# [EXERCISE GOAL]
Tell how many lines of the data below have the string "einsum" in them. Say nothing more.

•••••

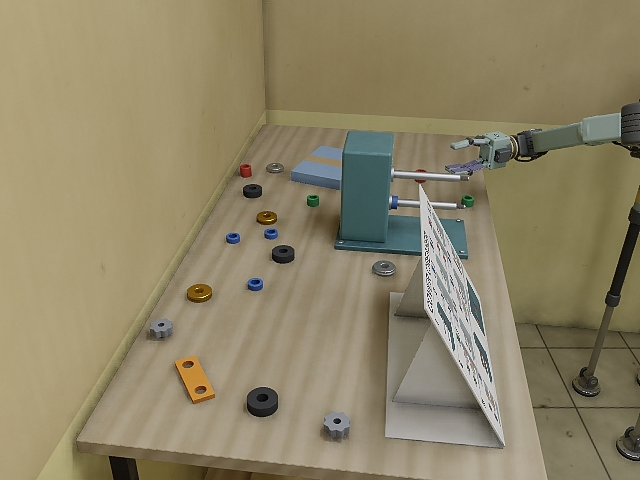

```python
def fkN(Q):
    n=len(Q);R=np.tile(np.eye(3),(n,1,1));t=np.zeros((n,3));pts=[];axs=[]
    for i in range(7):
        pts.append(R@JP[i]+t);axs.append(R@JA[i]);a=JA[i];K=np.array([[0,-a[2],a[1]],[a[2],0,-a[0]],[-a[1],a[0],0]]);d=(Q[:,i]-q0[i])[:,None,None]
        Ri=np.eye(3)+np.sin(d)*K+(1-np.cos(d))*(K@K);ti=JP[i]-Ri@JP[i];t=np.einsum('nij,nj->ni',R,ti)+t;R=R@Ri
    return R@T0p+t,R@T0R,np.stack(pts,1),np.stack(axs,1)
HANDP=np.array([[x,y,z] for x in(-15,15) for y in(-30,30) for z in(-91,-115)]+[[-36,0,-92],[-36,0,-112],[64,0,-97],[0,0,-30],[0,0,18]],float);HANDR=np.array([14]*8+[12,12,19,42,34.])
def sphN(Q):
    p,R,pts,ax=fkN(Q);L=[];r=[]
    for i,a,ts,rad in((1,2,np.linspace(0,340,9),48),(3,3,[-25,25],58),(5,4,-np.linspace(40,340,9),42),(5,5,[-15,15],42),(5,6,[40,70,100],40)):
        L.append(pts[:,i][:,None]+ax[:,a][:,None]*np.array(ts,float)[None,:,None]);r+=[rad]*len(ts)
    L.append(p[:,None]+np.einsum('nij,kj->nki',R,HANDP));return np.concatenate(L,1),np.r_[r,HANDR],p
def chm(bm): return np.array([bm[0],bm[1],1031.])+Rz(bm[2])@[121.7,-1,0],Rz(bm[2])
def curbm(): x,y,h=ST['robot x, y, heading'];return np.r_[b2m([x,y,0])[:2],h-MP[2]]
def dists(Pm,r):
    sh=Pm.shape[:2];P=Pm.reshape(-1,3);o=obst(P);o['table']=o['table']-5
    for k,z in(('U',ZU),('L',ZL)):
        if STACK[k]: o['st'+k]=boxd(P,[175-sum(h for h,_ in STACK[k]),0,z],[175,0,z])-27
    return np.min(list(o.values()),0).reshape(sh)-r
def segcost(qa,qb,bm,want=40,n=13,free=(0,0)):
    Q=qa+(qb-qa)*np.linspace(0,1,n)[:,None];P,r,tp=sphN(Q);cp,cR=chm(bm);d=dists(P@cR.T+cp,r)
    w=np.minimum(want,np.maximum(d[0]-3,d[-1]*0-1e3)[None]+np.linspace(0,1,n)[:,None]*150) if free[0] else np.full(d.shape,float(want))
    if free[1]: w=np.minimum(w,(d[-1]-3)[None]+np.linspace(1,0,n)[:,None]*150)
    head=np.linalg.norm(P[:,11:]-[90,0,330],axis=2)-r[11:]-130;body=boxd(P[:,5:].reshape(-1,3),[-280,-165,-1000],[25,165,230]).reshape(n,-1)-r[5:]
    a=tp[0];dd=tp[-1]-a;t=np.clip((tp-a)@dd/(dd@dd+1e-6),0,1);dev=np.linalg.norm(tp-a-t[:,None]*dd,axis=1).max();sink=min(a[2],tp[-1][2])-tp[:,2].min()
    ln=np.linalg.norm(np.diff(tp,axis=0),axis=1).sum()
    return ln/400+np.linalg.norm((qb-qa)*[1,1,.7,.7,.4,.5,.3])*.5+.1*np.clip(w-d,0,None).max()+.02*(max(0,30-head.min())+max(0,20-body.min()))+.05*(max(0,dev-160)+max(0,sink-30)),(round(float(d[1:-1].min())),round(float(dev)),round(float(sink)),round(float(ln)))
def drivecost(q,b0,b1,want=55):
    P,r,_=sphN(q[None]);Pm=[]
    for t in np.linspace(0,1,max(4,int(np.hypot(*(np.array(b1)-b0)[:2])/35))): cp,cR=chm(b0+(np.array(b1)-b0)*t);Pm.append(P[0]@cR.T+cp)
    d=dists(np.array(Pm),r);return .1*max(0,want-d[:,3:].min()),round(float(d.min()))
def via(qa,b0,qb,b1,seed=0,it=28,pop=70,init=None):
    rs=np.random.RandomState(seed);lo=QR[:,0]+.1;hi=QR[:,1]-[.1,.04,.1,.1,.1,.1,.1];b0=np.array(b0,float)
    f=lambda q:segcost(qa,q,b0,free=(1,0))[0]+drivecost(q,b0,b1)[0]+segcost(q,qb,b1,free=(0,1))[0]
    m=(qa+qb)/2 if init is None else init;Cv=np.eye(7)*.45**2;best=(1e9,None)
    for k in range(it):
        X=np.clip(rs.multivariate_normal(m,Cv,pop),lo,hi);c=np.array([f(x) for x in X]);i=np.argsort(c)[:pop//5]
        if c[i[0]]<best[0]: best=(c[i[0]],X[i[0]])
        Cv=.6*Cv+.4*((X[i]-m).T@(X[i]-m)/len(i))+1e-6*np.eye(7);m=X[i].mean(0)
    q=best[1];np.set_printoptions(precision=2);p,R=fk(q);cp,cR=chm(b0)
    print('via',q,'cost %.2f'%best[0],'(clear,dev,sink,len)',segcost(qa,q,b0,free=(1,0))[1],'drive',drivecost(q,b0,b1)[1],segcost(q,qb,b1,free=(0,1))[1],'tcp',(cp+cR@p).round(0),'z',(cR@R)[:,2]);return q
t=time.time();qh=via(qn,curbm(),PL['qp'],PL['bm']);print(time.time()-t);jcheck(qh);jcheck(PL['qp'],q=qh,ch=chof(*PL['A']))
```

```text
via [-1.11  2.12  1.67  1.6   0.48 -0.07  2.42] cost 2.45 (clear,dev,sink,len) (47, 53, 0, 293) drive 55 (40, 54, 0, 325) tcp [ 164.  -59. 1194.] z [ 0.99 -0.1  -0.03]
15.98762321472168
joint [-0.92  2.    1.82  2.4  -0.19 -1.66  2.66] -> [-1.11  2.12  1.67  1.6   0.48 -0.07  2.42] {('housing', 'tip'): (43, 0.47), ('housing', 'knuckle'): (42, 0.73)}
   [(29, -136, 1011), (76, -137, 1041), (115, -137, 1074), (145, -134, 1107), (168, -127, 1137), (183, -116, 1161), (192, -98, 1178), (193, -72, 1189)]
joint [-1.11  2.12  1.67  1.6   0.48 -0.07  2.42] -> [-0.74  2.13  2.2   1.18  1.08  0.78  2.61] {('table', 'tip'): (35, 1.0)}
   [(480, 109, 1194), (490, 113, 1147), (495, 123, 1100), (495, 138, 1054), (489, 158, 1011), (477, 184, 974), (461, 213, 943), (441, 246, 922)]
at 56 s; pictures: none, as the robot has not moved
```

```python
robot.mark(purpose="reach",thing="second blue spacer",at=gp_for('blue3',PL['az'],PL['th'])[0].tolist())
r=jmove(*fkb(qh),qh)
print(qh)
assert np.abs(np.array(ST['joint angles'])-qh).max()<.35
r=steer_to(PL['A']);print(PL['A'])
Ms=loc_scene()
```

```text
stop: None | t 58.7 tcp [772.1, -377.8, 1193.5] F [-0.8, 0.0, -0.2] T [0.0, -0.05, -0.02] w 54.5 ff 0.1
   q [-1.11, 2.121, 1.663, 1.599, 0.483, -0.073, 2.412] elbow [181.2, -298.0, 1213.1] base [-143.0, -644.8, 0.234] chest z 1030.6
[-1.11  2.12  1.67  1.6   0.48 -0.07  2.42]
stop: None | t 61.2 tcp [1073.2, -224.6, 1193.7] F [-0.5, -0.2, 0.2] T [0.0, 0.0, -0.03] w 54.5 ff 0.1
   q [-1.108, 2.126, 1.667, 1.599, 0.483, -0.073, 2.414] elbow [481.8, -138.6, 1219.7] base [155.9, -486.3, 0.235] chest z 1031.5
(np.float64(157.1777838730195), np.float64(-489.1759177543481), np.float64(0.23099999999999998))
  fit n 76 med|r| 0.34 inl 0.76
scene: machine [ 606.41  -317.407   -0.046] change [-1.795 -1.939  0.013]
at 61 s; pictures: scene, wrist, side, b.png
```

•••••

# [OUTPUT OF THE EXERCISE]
2